Receiving Wide Coverage ...
Dimon Diagnosed with Throat Cancer: The doctors caught it early, it's curable, and the JPMorgan CEO will undergo treatment over the next two months while continuing to work (though limiting his travel). "There isn't a specific individual who will take over Mr. Dimon's responsibilities as his schedule eases while he undergoes treatment," reports the Journal, citing a company spokesman. "The board has succession plans focusing on immediate, three-year and five-to-seven-year time frames." The Times supplies names: "Among the potential successors, people briefed on the matter said, are Gordon Smith, the head of JPMorgan's consumer bank, and Mary Erdoes, who runs the asset management business." Wall Street Journal, Financial Times, New York Times
Second-Guessing the BNP Penalty: The U.S. went too easy on the French bank by failing to jail individuals responsible for the sanctions violations, chide the Journal's "Heard on the Street," FT columnist Robert Jenkins, the Times' Peter Henning and anti-laundering watchdogs. "The bank was lucky not to lose its U.S. banking license," grumbles the Journal editorial page. No, the U.S. is being heavy-handed with sanctions, say European officials, including France's finance minister (who is calling for more international transactions to be done in euros rather than greenbacks) and Vladimir Putin (who alleged "the BNP fine was a US attempt to 'blackmail' the French government and prevent the 1.2bn sale of two warships to Russia, a claim denied by both Paris and Washington."). Well, it's a relief to have the matter settled, say BNP employees and equity investors. Yep, not to worry, we have enough capital to handle a $9 billion settlement, says BNP management.
Housing: Apartment rents keep rising as incomes stagnate, the Journal says, noting that "the demand for rentals [in part] reflects tight mortgage-lending standards that have shut out potential homeowners from the market." Another Journal story reports that San Francisco's housing shortage (a major factor behind that city's ongoing natives-versus-brogrammers culture war) "is doing little to ease residents' longtime resistance to real-estate development." Rather, "it is provoking a backlash by locals who fear getting priced out of their city" and don't trust the law of supply and demand to lead to lower prices in an area with scarce developable land. Though if the municipality requires that a larger portion of new units be set aside for affordable housing, as the protestors demand, how will developers make up the difference? See the part at the beginning of this section about how market rents for apartments keep rising In the bigger picture, the Times' Neil Irwin laments that "even though housing plays a huge role in the ups and downs of economic cycles, it has too often been an afterthought for the people charged with setting economic policy. To them, it is just one of many important industries, no more and no less." Yep, aside from Fannie and Freddie, FHA, the mortgage interest tax deduction, special protections for primary residence mortgages in bankruptcy, HARP and HAMP, and the Fed's MBS purchases, Washington has treated the housing sector like chopped liver.
Wall Street Journal
"The Bill and Hillary Clinton Money Machine Taps Corporate Cash" Including recent donations from Goldman Sachs and speaking fees for Hillary from Citi and B of A. This doesn't sit well with the base she'd presumably want to court for a presidential run. "It's hard to imagine someone being willing to jail Wall Street bankers who broke the law if that same person is getting paid a lot of money by Wall Street bankers," quips a progressive quoted in the article, while another wants the former secretary of state to "get in touch with her inner Elizabeth Warren."
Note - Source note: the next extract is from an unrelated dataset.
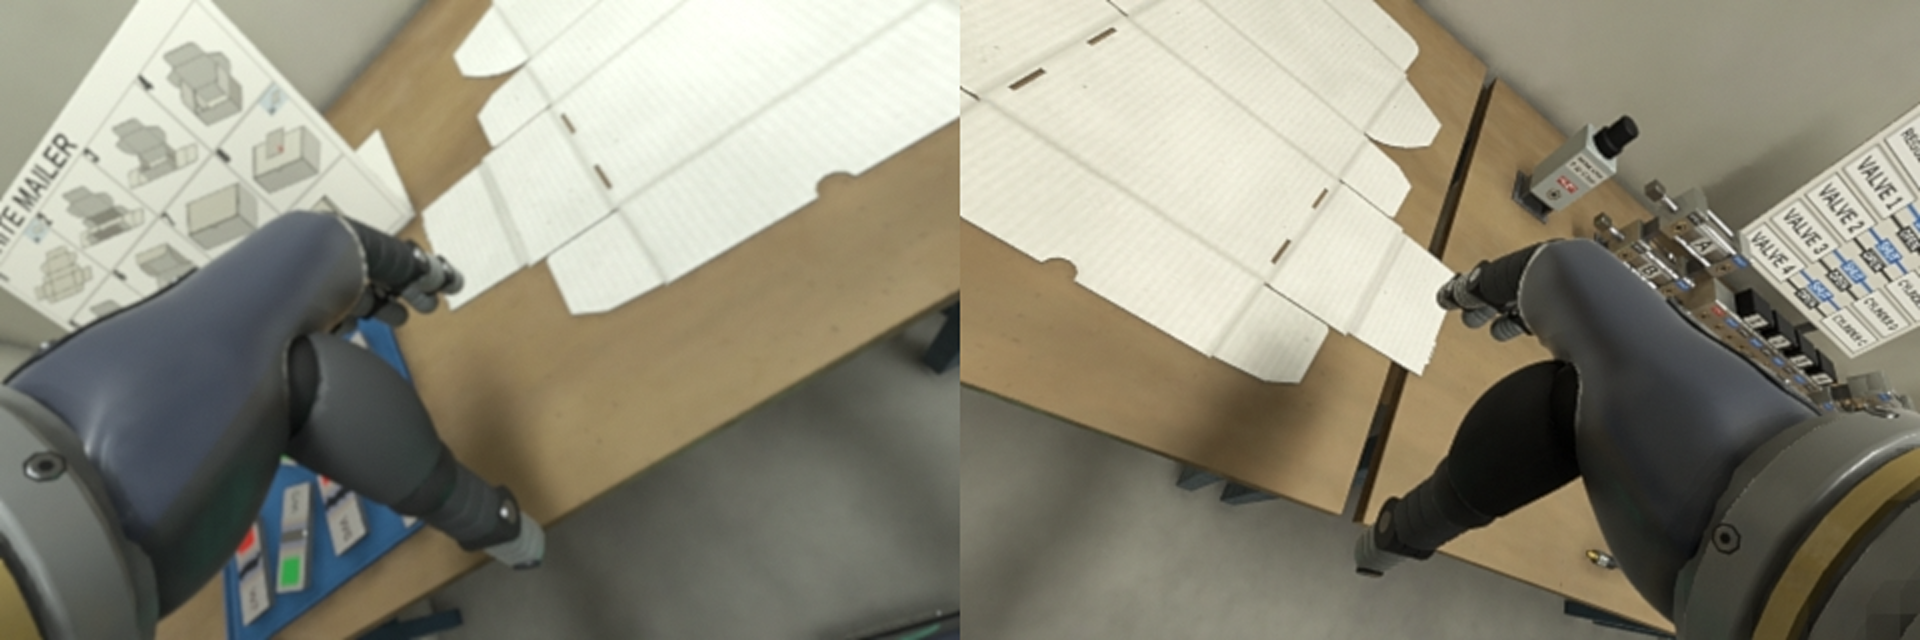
"Fidelity Bans U.S. Investors Overseas From Buying Mutual Funds" Sounds like a FATCA thing; definitely a regulatory thing.
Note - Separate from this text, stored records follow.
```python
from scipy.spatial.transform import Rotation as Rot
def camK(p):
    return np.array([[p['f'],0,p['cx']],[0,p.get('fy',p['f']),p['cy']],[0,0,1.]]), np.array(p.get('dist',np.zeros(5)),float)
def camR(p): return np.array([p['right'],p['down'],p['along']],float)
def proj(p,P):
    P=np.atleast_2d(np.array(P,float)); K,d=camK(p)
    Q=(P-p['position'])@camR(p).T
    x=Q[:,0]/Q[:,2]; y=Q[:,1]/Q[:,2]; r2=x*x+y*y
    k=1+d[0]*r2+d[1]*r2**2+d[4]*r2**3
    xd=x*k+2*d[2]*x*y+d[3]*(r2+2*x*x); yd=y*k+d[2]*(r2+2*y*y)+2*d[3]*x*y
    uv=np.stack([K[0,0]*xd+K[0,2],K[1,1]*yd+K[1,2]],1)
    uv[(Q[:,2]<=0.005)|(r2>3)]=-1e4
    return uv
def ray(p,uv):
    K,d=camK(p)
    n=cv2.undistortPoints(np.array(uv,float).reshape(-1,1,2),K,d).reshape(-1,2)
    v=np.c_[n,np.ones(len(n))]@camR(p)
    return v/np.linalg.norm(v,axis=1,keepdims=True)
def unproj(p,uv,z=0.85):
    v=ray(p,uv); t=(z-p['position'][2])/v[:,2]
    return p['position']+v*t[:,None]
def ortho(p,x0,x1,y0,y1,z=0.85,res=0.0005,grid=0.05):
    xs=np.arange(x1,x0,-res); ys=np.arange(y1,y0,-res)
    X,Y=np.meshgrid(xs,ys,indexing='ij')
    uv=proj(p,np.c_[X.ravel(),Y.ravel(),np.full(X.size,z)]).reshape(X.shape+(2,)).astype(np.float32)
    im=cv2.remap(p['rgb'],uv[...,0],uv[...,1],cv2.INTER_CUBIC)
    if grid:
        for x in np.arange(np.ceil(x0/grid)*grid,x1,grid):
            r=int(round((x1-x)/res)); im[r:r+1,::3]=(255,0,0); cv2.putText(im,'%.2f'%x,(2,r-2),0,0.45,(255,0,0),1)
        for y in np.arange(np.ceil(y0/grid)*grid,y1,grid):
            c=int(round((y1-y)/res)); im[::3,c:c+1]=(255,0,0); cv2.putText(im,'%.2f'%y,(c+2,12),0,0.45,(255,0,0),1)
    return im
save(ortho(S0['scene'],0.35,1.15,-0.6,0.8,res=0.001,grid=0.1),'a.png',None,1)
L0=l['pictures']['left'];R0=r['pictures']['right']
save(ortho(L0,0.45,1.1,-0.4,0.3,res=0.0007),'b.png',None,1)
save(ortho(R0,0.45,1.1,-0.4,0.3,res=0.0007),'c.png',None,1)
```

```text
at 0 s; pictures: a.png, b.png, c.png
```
Data from the OCC shows "banks' trading revenue declined 16% in the first quarter compared with the same period last year, the latest sign of a slowdown in a traditional Wall Street profit engine."
"Goldman Sachs accused of 'boys club' atmosphere" Plaintiffs allege the investment bank paid women less than men for comparable work and permitted bankers to hold work events at strip clubs.
New York Times
"HSBC Settles Fraud Charges Over Foreclosure Fees Paid by the U.S. Government" Specifically, reimbursement from FHA and Fannie for lawyer and title fees that were not subject to quality control.